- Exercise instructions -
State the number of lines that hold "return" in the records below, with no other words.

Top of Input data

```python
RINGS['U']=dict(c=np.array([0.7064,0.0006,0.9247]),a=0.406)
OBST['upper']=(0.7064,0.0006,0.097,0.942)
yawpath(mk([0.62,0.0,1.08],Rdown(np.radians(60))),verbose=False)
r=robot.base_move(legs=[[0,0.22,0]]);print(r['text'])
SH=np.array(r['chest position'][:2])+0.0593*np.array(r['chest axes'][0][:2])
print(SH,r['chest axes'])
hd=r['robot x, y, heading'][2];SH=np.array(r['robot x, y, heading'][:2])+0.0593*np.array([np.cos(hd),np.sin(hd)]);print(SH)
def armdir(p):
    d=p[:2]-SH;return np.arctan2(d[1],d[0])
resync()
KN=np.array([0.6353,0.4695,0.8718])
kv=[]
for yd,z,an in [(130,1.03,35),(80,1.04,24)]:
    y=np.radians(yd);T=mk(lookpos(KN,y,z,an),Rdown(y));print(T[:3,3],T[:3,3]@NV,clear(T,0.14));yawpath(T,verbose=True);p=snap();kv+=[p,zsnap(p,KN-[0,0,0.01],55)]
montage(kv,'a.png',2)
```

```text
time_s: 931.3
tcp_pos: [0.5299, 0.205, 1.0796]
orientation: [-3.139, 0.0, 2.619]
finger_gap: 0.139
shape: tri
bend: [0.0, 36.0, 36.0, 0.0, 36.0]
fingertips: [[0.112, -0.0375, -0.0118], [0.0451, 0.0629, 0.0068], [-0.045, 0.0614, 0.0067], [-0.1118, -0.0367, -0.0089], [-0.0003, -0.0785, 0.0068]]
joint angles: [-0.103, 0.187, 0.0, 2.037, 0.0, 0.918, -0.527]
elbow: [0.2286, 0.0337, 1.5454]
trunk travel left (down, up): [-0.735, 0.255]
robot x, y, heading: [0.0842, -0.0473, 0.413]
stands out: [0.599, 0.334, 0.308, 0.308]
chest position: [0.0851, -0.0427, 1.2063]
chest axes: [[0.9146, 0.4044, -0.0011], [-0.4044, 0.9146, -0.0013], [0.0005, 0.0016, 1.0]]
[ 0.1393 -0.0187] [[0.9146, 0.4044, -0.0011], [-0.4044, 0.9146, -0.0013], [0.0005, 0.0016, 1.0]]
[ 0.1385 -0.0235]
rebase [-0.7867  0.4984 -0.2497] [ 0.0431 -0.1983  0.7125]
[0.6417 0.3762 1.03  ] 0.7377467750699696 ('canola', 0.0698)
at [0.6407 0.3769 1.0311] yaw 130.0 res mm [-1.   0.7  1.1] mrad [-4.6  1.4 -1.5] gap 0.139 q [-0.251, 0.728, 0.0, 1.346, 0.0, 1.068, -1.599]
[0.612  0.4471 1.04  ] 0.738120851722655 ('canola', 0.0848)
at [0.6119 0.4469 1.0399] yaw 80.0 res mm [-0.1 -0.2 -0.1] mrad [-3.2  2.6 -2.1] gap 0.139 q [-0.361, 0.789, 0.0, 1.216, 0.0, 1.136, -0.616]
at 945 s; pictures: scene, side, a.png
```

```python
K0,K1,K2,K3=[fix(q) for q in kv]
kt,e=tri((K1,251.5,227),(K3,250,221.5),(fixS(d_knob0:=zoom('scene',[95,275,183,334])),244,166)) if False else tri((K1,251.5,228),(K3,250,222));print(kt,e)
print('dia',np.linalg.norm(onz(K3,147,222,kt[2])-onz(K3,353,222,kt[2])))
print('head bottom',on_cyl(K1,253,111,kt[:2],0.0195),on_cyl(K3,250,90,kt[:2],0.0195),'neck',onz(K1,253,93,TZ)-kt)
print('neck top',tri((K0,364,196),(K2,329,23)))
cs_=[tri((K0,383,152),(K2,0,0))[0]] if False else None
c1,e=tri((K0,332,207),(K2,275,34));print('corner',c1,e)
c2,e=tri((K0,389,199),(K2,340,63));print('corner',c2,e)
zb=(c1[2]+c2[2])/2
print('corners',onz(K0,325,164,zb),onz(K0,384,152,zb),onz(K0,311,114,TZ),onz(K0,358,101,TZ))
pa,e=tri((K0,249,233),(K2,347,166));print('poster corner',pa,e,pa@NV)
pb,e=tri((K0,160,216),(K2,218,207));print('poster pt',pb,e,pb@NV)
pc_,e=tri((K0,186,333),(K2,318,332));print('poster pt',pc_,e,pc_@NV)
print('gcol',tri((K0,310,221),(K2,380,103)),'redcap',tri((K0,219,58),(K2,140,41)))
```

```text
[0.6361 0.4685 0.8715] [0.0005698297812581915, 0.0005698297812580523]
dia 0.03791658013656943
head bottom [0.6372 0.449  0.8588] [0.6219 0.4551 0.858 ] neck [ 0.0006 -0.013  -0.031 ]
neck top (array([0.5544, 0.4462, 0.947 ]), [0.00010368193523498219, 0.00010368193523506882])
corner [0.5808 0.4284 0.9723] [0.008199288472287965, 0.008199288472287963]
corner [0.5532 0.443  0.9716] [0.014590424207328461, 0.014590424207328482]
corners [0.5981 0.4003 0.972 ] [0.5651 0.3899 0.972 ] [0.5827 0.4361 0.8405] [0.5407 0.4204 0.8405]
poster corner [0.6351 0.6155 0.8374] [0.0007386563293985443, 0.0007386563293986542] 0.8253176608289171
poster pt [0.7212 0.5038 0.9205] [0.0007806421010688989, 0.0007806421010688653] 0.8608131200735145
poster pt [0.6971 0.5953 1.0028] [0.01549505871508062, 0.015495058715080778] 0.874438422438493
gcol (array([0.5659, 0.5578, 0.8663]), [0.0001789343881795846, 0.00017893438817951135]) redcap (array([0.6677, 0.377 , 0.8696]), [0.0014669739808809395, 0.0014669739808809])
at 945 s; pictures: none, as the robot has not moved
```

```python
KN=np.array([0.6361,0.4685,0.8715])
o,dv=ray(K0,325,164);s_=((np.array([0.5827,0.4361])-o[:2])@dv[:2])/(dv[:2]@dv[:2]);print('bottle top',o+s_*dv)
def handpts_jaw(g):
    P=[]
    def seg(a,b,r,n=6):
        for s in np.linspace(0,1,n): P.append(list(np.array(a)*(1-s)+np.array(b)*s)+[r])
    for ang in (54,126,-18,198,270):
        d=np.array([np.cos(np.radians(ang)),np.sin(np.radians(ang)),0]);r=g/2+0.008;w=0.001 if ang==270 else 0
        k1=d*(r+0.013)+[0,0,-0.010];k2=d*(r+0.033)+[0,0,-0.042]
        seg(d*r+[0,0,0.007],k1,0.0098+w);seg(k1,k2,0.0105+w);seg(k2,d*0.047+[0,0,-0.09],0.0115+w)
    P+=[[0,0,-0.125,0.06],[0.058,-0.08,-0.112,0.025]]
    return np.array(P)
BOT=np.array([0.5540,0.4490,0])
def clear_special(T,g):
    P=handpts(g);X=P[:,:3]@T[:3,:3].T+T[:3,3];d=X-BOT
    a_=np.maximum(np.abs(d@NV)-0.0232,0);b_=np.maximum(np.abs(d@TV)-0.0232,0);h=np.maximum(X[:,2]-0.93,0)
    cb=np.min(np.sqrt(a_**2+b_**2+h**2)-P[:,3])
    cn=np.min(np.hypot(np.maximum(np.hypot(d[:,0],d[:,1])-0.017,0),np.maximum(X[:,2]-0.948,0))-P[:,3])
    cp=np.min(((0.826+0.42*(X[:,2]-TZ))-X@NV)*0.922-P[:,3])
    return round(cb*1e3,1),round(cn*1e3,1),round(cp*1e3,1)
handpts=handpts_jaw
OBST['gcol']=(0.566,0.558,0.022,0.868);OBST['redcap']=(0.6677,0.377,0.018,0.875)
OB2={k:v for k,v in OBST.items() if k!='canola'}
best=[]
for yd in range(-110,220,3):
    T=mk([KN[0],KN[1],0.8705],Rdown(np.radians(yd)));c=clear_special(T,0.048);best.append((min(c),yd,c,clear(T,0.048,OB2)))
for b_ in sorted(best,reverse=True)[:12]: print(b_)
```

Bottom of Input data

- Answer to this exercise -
3